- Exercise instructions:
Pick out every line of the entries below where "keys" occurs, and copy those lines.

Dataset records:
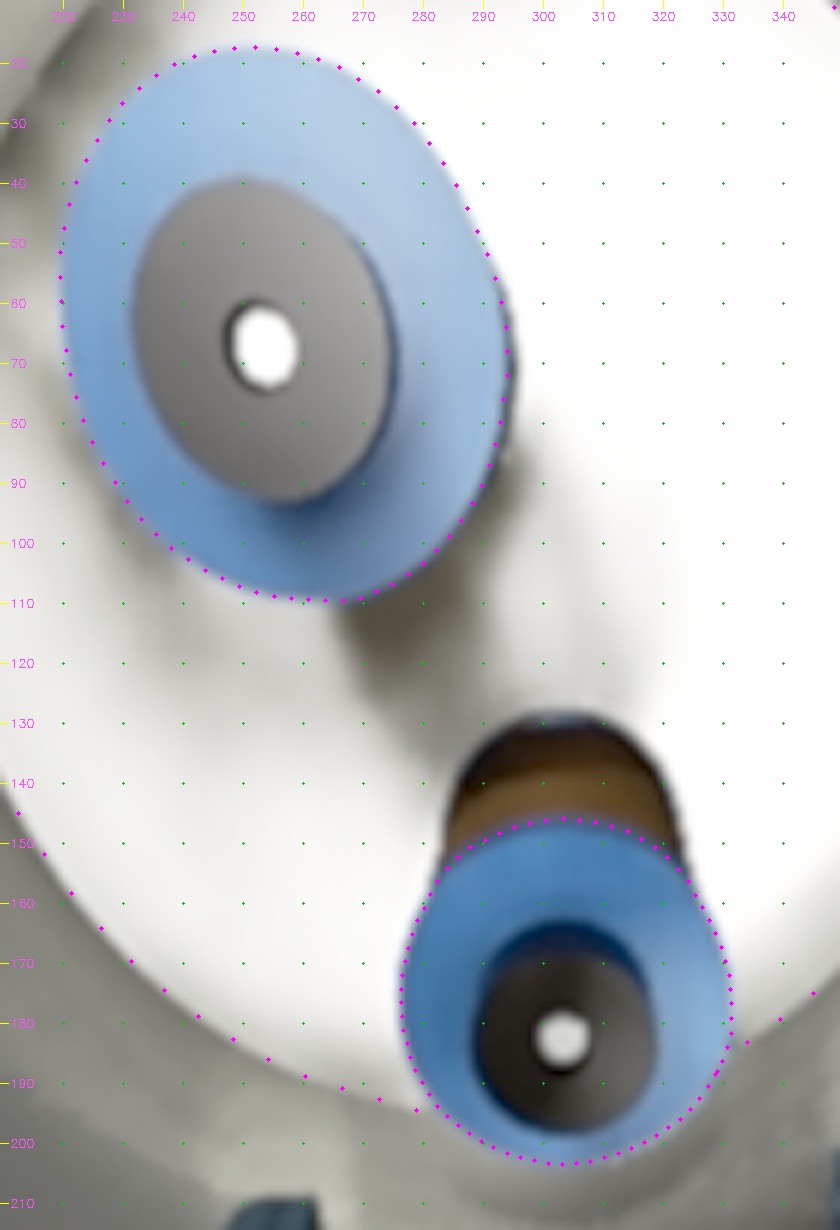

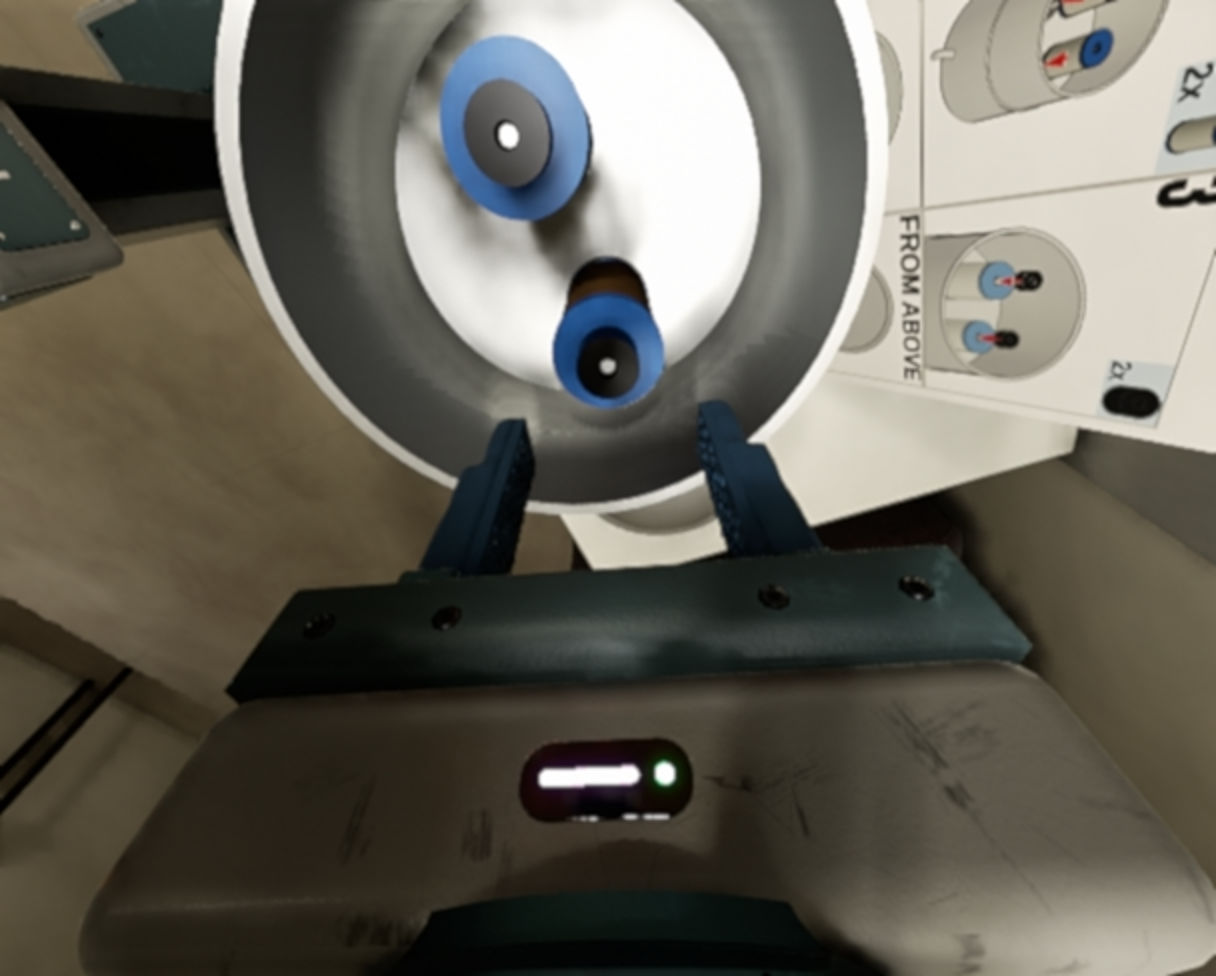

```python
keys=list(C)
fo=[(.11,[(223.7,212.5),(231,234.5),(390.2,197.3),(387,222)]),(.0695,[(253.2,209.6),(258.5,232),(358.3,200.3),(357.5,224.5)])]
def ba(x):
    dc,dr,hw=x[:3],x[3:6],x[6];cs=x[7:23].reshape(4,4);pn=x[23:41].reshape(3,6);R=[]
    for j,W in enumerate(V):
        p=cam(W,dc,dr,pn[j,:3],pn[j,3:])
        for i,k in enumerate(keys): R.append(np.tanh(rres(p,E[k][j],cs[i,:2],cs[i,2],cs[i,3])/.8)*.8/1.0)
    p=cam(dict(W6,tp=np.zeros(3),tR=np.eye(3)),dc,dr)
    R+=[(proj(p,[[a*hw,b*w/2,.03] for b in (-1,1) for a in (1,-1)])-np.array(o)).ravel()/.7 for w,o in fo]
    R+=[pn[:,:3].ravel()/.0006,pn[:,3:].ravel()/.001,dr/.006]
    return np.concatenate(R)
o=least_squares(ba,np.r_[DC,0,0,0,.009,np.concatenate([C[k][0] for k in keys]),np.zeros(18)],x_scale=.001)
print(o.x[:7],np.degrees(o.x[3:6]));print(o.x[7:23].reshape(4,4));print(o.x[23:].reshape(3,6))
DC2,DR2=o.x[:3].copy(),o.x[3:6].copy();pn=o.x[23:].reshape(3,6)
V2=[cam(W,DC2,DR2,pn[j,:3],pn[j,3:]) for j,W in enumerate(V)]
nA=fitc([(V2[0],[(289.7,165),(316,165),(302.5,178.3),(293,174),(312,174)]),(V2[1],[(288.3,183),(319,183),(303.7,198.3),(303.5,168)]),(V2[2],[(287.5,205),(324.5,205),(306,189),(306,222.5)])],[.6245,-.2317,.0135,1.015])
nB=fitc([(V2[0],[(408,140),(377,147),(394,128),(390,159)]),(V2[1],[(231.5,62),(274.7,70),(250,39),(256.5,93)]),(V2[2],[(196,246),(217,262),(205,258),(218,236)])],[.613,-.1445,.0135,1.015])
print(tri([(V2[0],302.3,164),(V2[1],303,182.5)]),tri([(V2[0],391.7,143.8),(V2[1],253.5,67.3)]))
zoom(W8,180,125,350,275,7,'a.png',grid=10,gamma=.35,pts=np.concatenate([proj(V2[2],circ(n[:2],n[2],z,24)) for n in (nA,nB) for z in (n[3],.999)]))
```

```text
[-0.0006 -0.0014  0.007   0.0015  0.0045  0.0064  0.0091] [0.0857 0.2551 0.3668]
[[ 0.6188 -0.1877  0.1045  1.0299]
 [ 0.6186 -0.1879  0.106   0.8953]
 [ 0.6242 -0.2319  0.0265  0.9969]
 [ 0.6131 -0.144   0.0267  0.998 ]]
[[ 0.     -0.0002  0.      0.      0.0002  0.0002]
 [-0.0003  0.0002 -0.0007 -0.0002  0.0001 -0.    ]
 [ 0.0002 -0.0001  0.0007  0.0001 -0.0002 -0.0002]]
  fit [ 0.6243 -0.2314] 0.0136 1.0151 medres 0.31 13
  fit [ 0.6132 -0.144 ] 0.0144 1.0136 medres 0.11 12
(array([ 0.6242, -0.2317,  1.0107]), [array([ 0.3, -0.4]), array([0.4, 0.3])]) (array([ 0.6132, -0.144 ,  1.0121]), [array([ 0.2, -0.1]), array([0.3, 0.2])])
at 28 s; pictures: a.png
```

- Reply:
keys=list(C)
        for i,k in enumerate(keys): R.append(np.tanh(rres(p,E[k][j],cs[i,:2],cs[i,2],cs[i,3])/.8)*.8/1.0)
o=least_squares(ba,np.r_[DC,0,0,0,.009,np.concatenate([C[k][0] for k in keys]),np.zeros(18)],x_scale=.001)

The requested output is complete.